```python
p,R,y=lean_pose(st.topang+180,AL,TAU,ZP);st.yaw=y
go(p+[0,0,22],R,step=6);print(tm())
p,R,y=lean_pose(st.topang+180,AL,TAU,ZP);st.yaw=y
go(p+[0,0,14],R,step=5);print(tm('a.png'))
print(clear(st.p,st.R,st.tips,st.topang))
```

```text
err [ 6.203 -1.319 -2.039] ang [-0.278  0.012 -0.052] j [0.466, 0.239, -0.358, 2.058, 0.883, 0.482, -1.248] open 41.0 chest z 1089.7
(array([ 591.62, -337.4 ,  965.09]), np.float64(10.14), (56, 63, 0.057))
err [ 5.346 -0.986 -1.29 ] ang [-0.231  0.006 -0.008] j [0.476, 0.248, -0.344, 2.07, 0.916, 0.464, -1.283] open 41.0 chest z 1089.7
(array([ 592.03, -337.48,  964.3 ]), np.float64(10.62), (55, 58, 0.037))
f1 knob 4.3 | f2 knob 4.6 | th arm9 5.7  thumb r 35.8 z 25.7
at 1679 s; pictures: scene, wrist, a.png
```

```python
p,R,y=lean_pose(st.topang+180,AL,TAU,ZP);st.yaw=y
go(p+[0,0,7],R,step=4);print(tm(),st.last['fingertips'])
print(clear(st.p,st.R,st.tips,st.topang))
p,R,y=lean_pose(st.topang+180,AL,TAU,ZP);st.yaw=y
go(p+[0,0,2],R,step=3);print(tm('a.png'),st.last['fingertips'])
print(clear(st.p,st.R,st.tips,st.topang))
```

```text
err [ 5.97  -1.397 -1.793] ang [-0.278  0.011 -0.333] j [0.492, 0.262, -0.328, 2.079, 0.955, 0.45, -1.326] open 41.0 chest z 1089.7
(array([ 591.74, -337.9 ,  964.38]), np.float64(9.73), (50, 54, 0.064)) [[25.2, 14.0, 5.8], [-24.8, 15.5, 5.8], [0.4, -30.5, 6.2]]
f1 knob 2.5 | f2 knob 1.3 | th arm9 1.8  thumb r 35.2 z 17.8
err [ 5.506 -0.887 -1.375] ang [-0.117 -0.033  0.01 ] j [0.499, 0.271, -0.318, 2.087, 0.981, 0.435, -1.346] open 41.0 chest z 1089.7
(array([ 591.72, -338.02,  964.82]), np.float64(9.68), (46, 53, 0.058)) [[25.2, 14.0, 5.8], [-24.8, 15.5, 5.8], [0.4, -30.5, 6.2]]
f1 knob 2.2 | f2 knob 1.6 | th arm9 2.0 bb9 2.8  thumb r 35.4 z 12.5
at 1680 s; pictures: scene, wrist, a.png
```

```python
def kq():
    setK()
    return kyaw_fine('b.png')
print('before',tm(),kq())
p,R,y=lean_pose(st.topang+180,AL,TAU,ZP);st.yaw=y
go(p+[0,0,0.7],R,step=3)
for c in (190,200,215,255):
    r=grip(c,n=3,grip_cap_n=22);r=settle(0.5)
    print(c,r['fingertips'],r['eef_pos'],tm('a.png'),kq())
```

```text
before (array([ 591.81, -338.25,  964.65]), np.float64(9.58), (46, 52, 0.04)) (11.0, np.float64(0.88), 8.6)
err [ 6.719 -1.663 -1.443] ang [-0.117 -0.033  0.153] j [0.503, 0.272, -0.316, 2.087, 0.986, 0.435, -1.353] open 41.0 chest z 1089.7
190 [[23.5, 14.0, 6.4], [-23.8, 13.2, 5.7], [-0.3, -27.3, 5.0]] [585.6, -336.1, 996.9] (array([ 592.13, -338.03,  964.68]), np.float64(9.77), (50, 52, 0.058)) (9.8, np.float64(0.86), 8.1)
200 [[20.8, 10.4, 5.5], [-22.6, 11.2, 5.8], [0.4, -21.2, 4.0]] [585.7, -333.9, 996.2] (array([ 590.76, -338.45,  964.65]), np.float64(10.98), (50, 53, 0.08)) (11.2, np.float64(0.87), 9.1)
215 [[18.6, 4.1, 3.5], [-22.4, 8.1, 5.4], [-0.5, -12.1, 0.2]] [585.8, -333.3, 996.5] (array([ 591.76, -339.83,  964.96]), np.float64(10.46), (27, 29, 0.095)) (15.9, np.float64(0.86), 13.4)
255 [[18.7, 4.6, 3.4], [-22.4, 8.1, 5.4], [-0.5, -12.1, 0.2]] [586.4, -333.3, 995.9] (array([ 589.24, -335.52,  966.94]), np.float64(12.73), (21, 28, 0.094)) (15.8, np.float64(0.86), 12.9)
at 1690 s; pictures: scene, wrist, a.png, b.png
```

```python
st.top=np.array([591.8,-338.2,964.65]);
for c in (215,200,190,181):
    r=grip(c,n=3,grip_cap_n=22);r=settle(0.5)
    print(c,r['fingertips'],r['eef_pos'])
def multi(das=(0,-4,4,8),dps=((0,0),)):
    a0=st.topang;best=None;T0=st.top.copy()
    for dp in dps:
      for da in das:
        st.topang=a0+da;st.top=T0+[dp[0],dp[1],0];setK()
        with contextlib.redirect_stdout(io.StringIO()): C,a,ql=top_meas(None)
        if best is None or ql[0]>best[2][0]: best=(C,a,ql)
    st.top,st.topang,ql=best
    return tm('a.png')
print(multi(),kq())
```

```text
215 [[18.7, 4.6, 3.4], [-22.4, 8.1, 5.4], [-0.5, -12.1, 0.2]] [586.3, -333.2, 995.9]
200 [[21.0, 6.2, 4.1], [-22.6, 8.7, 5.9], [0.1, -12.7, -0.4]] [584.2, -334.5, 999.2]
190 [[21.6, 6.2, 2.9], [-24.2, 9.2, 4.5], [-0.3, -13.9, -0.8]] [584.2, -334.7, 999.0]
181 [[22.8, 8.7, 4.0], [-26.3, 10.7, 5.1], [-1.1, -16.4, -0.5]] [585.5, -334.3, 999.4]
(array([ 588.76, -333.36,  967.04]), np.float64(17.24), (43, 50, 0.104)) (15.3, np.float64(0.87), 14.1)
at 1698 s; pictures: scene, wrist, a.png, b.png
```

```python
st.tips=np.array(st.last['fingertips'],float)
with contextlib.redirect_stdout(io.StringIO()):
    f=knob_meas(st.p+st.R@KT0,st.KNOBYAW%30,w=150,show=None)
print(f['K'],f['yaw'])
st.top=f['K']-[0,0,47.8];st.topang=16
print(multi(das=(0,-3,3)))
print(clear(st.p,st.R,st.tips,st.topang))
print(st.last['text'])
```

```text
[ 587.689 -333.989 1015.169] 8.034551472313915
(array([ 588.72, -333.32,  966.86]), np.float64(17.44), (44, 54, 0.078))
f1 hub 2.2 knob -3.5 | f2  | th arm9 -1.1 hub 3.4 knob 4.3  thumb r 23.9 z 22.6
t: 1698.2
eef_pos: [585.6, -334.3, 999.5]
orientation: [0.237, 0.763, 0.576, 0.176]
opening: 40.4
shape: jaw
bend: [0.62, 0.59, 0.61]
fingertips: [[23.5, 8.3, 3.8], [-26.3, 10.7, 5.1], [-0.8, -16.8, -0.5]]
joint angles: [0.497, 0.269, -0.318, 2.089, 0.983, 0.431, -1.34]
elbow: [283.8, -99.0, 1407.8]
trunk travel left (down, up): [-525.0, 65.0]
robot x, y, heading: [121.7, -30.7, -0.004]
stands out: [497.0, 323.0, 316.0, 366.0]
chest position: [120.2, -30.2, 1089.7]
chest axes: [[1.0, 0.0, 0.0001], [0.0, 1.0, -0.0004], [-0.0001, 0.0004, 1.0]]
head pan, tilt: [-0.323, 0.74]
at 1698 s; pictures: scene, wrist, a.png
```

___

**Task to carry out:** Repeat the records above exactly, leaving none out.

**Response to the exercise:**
```python
p,R,y=lean_pose(st.topang+180,AL,TAU,ZP);st.yaw=y
go(p+[0,0,22],R,step=6);print(tm())
p,R,y=lean_pose(st.topang+180,AL,TAU,ZP);st.yaw=y
go(p+[0,0,14],R,step=5);print(tm('a.png'))
print(clear(st.p,st.R,st.tips,st.topang))
```

```text
err [ 6.203 -1.319 -2.039] ang [-0.278  0.012 -0.052] j [0.466, 0.239, -0.358, 2.058, 0.883, 0.482, -1.248] open 41.0 chest z 1089.7
(array([ 591.62, -337.4 ,  965.09]), np.float64(10.14), (56, 63, 0.057))
err [ 5.346 -0.986 -1.29 ] ang [-0.231  0.006 -0.008] j [0.476, 0.248, -0.344, 2.07, 0.916, 0.464, -1.283] open 41.0 chest z 1089.7
(array([ 592.03, -337.48,  964.3 ]), np.float64(10.62), (55, 58, 0.037))
f1 knob 4.3 | f2 knob 4.6 | th arm9 5.7  thumb r 35.8 z 25.7
at 1679 s; pictures: scene, wrist, a.png
```

```python
p,R,y=lean_pose(st.topang+180,AL,TAU,ZP);st.yaw=y
go(p+[0,0,7],R,step=4);print(tm(),st.last['fingertips'])
print(clear(st.p,st.R,st.tips,st.topang))
p,R,y=lean_pose(st.topang+180,AL,TAU,ZP);st.yaw=y
go(p+[0,0,2],R,step=3);print(tm('a.png'),st.last['fingertips'])
print(clear(st.p,st.R,st.tips,st.topang))
```

```text
err [ 5.97  -1.397 -1.793] ang [-0.278  0.011 -0.333] j [0.492, 0.262, -0.328, 2.079, 0.955, 0.45, -1.326] open 41.0 chest z 1089.7
(array([ 591.74, -337.9 ,  964.38]), np.float64(9.73), (50, 54, 0.064)) [[25.2, 14.0, 5.8], [-24.8, 15.5, 5.8], [0.4, -30.5, 6.2]]
f1 knob 2.5 | f2 knob 1.3 | th arm9 1.8  thumb r 35.2 z 17.8
err [ 5.506 -0.887 -1.375] ang [-0.117 -0.033  0.01 ] j [0.499, 0.271, -0.318, 2.087, 0.981, 0.435, -1.346] open 41.0 chest z 1089.7
(array([ 591.72, -338.02,  964.82]), np.float64(9.68), (46, 53, 0.058)) [[25.2, 14.0, 5.8], [-24.8, 15.5, 5.8], [0.4, -30.5, 6.2]]
f1 knob 2.2 | f2 knob 1.6 | th arm9 2.0 bb9 2.8  thumb r 35.4 z 12.5
at 1680 s; pictures: scene, wrist, a.png
```

```python
def kq():
    setK()
    return kyaw_fine('b.png')
print('before',tm(),kq())
p,R,y=lean_pose(st.topang+180,AL,TAU,ZP);st.yaw=y
go(p+[0,0,0.7],R,step=3)
for c in (190,200,215,255):
    r=grip(c,n=3,grip_cap_n=22);r=settle(0.5)
    print(c,r['fingertips'],r['eef_pos'],tm('a.png'),kq())
```

```text
before (array([ 591.81, -338.25,  964.65]), np.float64(9.58), (46, 52, 0.04)) (11.0, np.float64(0.88), 8.6)
err [ 6.719 -1.663 -1.443] ang [-0.117 -0.033  0.153] j [0.503, 0.272, -0.316, 2.087, 0.986, 0.435, -1.353] open 41.0 chest z 1089.7
190 [[23.5, 14.0, 6.4], [-23.8, 13.2, 5.7], [-0.3, -27.3, 5.0]] [585.6, -336.1, 996.9] (array([ 592.13, -338.03,  964.68]), np.float64(9.77), (50, 52, 0.058)) (9.8, np.float64(0.86), 8.1)
200 [[20.8, 10.4, 5.5], [-22.6, 11.2, 5.8], [0.4, -21.2, 4.0]] [585.7, -333.9, 996.2] (array([ 590.76, -338.45,  964.65]), np.float64(10.98), (50, 53, 0.08)) (11.2, np.float64(0.87), 9.1)
215 [[18.6, 4.1, 3.5], [-22.4, 8.1, 5.4], [-0.5, -12.1, 0.2]] [585.8, -333.3, 996.5] (array([ 591.76, -339.83,  964.96]), np.float64(10.46), (27, 29, 0.095)) (15.9, np.float64(0.86), 13.4)
255 [[18.7, 4.6, 3.4], [-22.4, 8.1, 5.4], [-0.5, -12.1, 0.2]] [586.4, -333.3, 995.9] (array([ 589.24, -335.52,  966.94]), np.float64(12.73), (21, 28, 0.094)) (15.8, np.float64(0.86), 12.9)
at 1690 s; pictures: scene, wrist, a.png, b.png
```

```python
st.top=np.array([591.8,-338.2,964.65]);
for c in (215,200,190,181):
    r=grip(c,n=3,grip_cap_n=22);r=settle(0.5)
    print(c,r['fingertips'],r['eef_pos'])
def multi(das=(0,-4,4,8),dps=((0,0),)):
    a0=st.topang;best=None;T0=st.top.copy()
    for dp in dps:
      for da in das:
        st.topang=a0+da;st.top=T0+[dp[0],dp[1],0];setK()
        with contextlib.redirect_stdout(io.StringIO()): C,a,ql=top_meas(None)
        if best is None or ql[0]>best[2][0]: best=(C,a,ql)
    st.top,st.topang,ql=best
    return tm('a.png')
print(multi(),kq())
```

```text
215 [[18.7, 4.6, 3.4], [-22.4, 8.1, 5.4], [-0.5, -12.1, 0.2]] [586.3, -333.2, 995.9]
200 [[21.0, 6.2, 4.1], [-22.6, 8.7, 5.9], [0.1, -12.7, -0.4]] [584.2, -334.5, 999.2]
190 [[21.6, 6.2, 2.9], [-24.2, 9.2, 4.5], [-0.3, -13.9, -0.8]] [584.2, -334.7, 999.0]
181 [[22.8, 8.7, 4.0], [-26.3, 10.7, 5.1], [-1.1, -16.4, -0.5]] [585.5, -334.3, 999.4]
(array([ 588.76, -333.36,  967.04]), np.float64(17.24), (43, 50, 0.104)) (15.3, np.float64(0.87), 14.1)
at 1698 s; pictures: scene, wrist, a.png, b.png
```

```python
st.tips=np.array(st.last['fingertips'],float)
with contextlib.redirect_stdout(io.StringIO()):
    f=knob_meas(st.p+st.R@KT0,st.KNOBYAW%30,w=150,show=None)
print(f['K'],f['yaw'])
st.top=f['K']-[0,0,47.8];st.topang=16
print(multi(das=(0,-3,3)))
print(clear(st.p,st.R,st.tips,st.topang))
print(st.last['text'])
```

```text
[ 587.689 -333.989 1015.169] 8.034551472313915
(array([ 588.72, -333.32,  966.86]), np.float64(17.44), (44, 54, 0.078))
f1 hub 2.2 knob -3.5 | f2  | th arm9 -1.1 hub 3.4 knob 4.3  thumb r 23.9 z 22.6
t: 1698.2
eef_pos: [585.6, -334.3, 999.5]
orientation: [0.237, 0.763, 0.576, 0.176]
opening: 40.4
shape: jaw
bend: [0.62, 0.59, 0.61]
fingertips: [[23.5, 8.3, 3.8], [-26.3, 10.7, 5.1], [-0.8, -16.8, -0.5]]
joint angles: [0.497, 0.269, -0.318, 2.089, 0.983, 0.431, -1.34]
elbow: [283.8, -99.0, 1407.8]
trunk travel left (down, up): [-525.0, 65.0]
robot x, y, heading: [121.7, -30.7, -0.004]
stands out: [497.0, 323.0, 316.0, 366.0]
chest position: [120.2, -30.2, 1089.7]
chest axes: [[1.0, 0.0, 0.0001], [0.0, 1.0, -0.0004], [-0.0001, 0.0004, 1.0]]
head pan, tilt: [-0.323, 0.74]
at 1698 s; pictures: scene, wrist, a.png
```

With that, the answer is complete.